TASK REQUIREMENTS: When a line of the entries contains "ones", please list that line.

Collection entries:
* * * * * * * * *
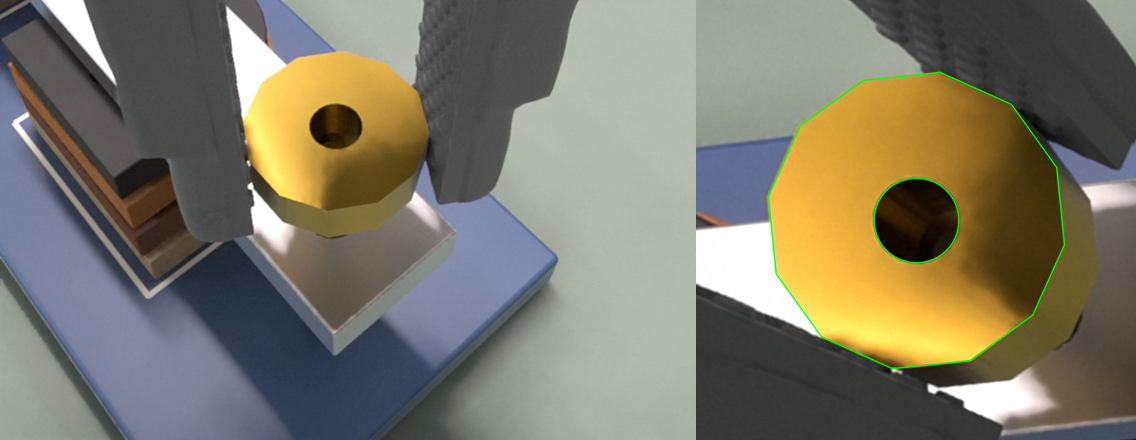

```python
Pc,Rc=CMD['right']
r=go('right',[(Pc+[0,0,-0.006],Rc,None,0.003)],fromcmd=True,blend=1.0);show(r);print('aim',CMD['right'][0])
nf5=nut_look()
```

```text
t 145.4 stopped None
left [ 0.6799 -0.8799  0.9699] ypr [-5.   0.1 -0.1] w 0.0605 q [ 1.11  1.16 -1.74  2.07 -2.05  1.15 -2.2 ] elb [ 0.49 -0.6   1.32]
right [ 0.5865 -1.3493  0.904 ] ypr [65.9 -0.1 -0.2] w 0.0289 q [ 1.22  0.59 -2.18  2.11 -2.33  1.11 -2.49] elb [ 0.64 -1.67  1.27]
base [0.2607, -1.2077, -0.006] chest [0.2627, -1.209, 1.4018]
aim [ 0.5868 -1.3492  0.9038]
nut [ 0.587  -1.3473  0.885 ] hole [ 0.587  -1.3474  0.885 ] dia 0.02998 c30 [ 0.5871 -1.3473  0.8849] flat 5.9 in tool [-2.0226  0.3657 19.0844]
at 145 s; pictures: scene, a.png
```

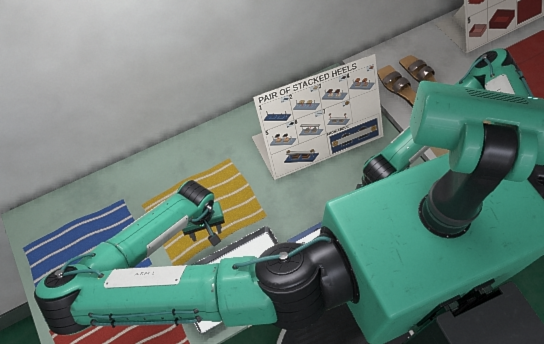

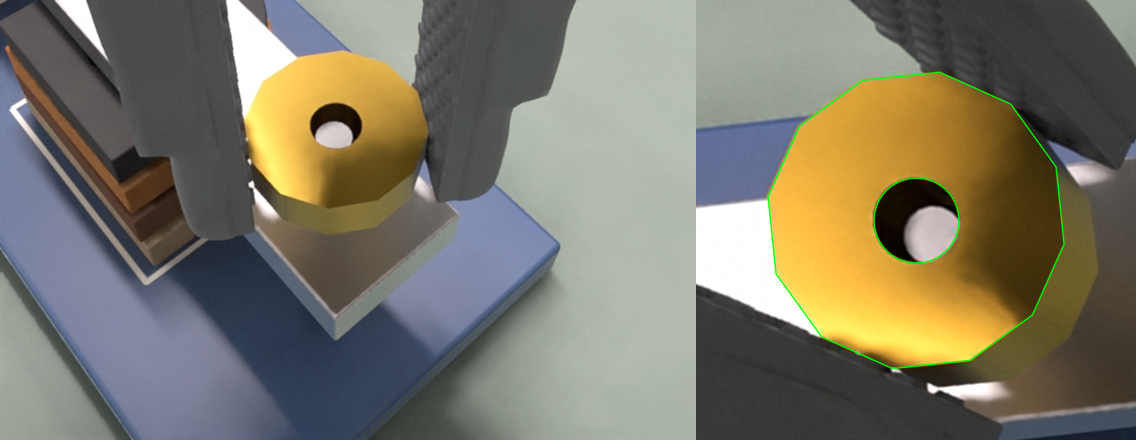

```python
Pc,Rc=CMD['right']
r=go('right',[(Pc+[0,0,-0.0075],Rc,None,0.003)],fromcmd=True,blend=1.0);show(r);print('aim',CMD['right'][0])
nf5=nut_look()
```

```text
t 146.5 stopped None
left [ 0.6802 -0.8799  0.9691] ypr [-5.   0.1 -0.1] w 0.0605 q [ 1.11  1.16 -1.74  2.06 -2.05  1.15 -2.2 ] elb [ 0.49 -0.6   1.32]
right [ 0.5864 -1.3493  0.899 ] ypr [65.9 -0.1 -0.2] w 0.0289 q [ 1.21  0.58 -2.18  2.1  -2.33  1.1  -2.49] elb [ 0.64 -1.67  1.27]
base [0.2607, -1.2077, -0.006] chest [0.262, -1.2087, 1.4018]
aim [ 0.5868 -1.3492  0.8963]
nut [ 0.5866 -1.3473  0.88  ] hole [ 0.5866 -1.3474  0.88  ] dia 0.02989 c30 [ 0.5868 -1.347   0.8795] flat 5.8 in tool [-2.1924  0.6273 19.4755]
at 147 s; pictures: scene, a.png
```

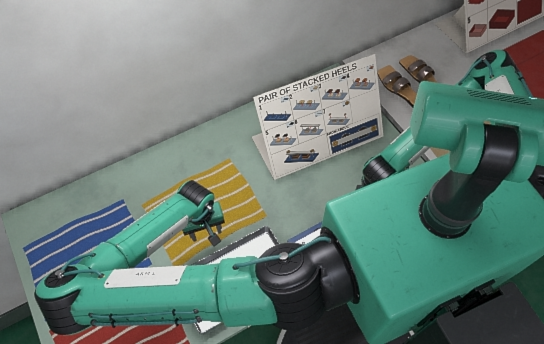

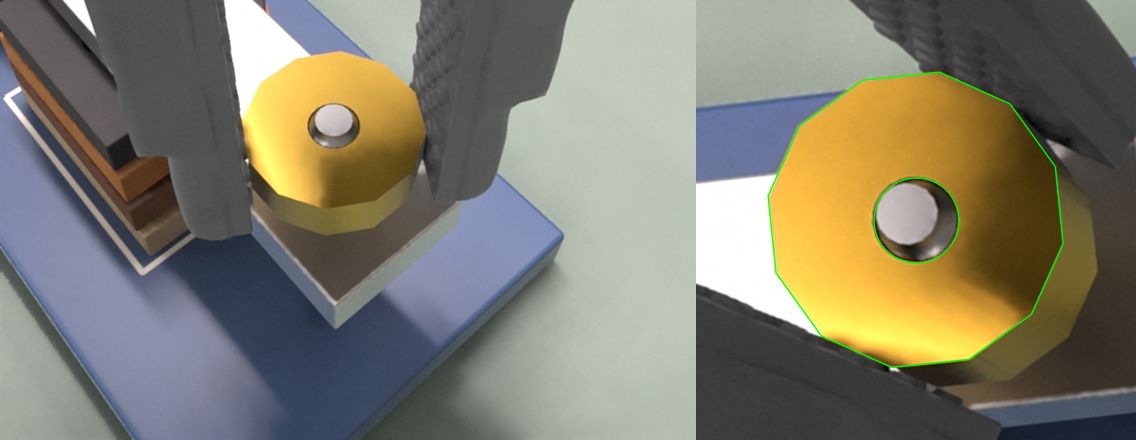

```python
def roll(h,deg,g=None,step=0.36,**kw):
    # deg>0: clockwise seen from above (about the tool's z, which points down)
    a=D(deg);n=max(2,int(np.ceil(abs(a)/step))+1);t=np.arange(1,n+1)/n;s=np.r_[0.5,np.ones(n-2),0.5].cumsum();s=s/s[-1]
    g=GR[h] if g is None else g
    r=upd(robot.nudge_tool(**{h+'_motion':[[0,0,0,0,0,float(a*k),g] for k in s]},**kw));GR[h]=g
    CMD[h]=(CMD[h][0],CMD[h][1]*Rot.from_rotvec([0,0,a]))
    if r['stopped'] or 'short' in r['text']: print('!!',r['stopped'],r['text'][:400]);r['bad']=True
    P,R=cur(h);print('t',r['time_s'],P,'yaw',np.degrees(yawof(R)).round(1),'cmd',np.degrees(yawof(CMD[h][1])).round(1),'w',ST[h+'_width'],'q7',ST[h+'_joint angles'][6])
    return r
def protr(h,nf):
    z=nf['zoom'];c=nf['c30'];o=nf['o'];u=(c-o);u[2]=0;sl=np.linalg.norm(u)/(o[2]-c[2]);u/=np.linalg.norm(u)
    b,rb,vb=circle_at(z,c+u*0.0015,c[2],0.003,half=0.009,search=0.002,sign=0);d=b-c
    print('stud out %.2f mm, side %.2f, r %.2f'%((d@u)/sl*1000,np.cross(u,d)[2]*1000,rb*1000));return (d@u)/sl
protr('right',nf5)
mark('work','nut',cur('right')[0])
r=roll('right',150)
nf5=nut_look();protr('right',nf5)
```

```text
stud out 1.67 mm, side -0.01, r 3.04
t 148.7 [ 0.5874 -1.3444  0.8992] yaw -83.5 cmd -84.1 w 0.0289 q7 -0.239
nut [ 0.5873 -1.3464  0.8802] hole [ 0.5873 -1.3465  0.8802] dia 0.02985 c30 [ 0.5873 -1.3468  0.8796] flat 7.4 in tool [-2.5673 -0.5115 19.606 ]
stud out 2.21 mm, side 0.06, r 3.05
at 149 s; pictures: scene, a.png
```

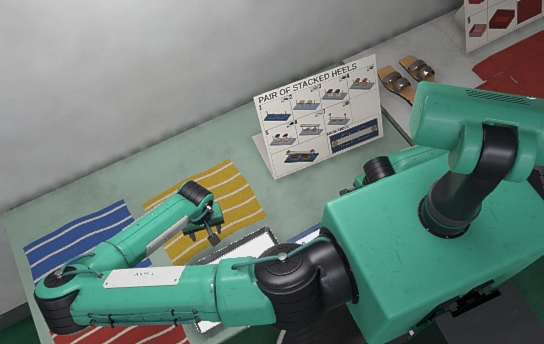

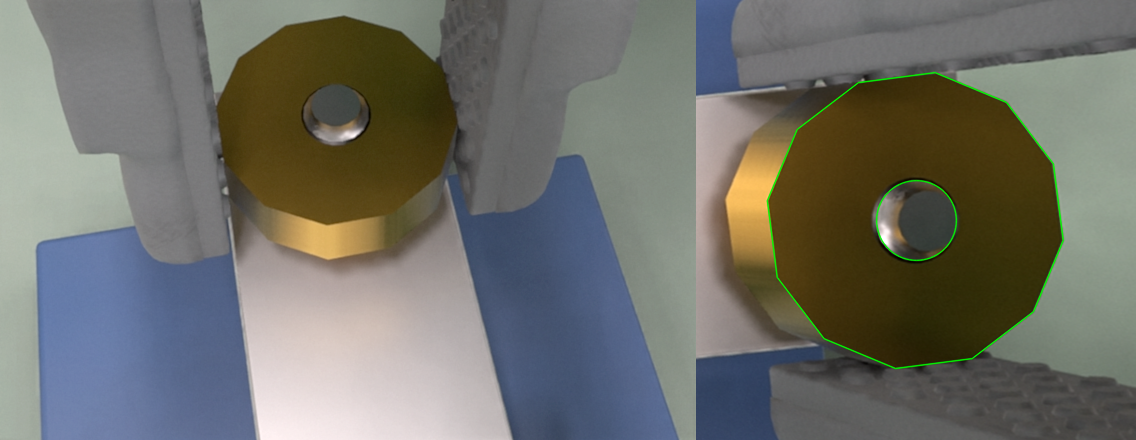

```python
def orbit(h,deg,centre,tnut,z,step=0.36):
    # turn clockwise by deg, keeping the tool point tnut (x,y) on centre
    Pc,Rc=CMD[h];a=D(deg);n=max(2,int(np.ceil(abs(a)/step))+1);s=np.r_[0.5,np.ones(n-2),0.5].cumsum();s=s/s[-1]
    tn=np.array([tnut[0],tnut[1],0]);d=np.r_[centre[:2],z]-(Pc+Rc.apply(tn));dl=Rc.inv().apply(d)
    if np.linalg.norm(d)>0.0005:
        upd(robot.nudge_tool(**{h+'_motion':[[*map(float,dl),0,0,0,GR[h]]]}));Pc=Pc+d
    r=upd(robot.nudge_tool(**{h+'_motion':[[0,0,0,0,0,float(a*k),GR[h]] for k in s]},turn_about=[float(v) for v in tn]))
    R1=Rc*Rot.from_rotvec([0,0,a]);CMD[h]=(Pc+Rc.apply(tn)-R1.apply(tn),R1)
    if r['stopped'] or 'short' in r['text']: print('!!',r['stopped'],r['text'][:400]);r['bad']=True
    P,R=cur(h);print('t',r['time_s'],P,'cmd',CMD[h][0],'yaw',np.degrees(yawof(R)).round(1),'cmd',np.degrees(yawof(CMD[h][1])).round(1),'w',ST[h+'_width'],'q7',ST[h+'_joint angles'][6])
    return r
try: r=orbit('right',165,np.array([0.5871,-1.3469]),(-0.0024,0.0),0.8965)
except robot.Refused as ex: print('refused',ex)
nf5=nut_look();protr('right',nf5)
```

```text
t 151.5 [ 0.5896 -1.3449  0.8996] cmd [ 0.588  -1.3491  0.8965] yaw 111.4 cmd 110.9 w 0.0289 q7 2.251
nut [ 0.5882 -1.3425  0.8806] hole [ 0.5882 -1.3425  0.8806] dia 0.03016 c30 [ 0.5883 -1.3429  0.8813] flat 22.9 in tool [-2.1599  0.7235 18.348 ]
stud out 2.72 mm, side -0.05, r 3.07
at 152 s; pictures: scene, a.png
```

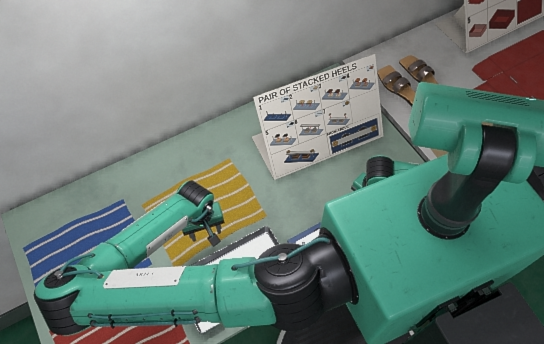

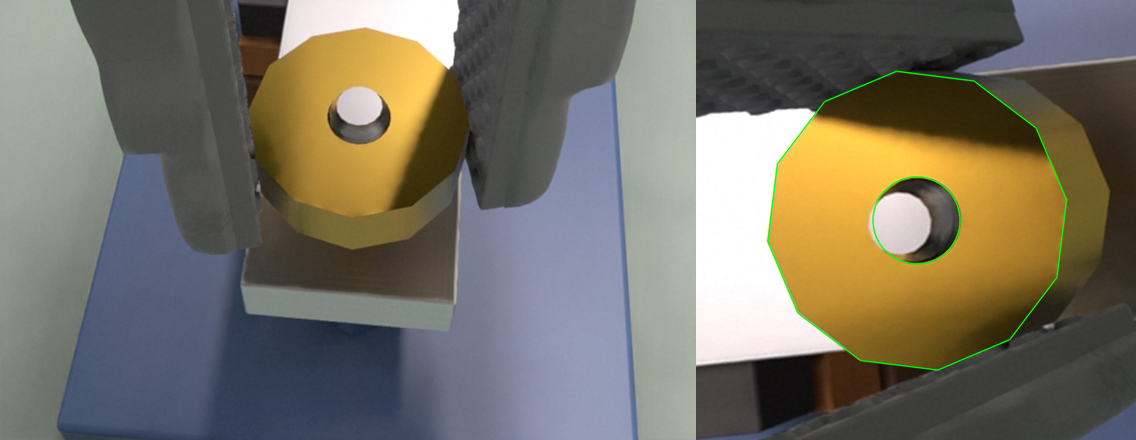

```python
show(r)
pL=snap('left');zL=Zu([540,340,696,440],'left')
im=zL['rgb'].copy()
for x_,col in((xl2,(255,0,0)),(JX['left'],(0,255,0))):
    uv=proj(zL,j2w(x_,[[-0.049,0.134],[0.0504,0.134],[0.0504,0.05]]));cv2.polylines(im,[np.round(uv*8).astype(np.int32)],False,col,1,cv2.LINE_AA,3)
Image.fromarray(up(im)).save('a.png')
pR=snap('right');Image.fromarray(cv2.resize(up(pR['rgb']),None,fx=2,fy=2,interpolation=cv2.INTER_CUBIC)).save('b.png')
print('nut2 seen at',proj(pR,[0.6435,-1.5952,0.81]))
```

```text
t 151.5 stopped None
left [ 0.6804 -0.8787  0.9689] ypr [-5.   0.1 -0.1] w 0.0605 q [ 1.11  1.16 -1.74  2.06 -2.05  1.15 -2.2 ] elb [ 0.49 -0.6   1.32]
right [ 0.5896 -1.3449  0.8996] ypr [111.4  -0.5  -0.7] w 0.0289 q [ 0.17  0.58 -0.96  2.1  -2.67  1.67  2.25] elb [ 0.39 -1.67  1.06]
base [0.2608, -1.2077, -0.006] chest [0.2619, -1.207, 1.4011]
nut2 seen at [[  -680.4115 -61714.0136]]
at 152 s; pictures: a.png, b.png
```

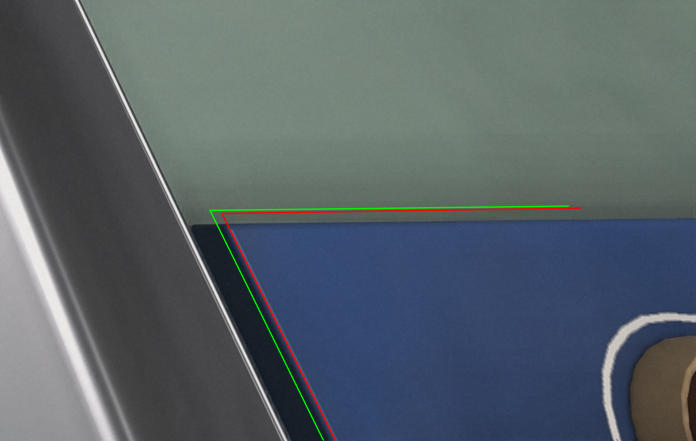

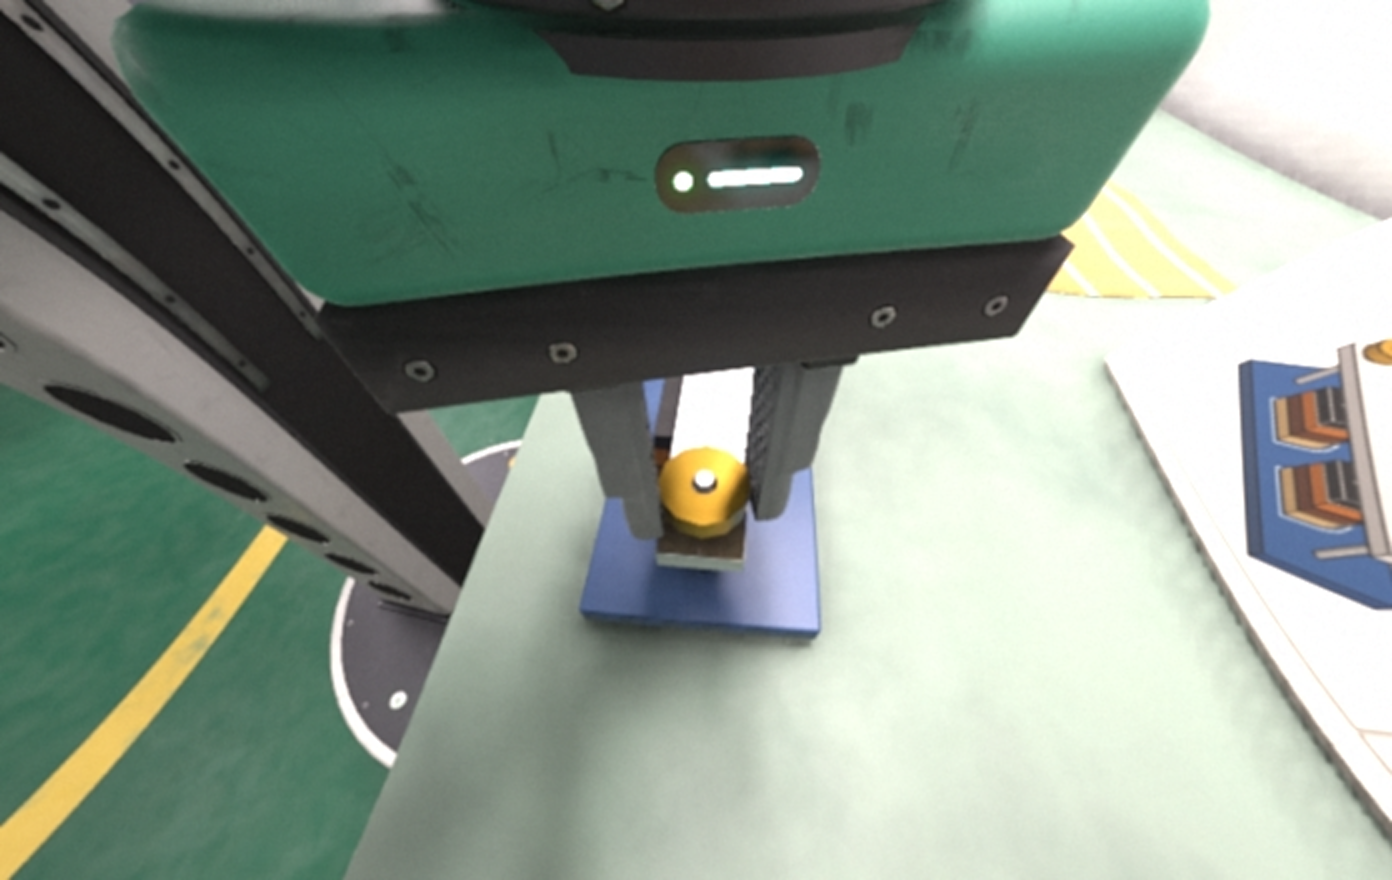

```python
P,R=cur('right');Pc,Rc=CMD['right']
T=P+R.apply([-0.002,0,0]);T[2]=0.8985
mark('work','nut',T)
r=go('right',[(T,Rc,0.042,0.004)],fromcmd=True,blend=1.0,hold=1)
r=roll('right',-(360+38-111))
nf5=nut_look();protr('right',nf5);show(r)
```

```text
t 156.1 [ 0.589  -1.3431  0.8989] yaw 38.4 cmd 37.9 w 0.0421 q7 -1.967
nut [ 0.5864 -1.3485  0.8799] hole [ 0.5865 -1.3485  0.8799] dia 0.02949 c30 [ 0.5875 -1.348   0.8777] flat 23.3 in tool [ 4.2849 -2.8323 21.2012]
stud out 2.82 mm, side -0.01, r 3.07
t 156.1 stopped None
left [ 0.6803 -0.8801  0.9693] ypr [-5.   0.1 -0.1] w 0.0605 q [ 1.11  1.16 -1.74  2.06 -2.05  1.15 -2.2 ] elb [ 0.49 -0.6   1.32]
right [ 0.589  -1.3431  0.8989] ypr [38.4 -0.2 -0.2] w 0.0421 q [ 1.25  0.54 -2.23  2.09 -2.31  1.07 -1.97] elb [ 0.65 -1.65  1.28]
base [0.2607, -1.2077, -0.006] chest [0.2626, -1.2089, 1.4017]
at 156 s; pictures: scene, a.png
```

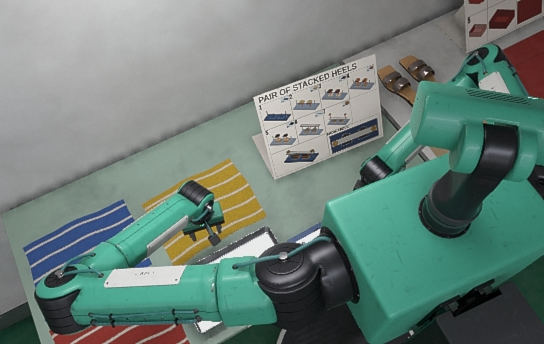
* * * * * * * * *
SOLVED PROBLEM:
    a=D(deg);n=max(2,int(np.ceil(abs(a)/step))+1);t=np.arange(1,n+1)/n;s=np.r_[0.5,np.ones(n-2),0.5].cumsum();s=s/s[-1]
    Pc,Rc=CMD[h];a=D(deg);n=max(2,int(np.ceil(abs(a)/step))+1);s=np.r_[0.5,np.ones(n-2),0.5].cumsum();s=s/s[-1]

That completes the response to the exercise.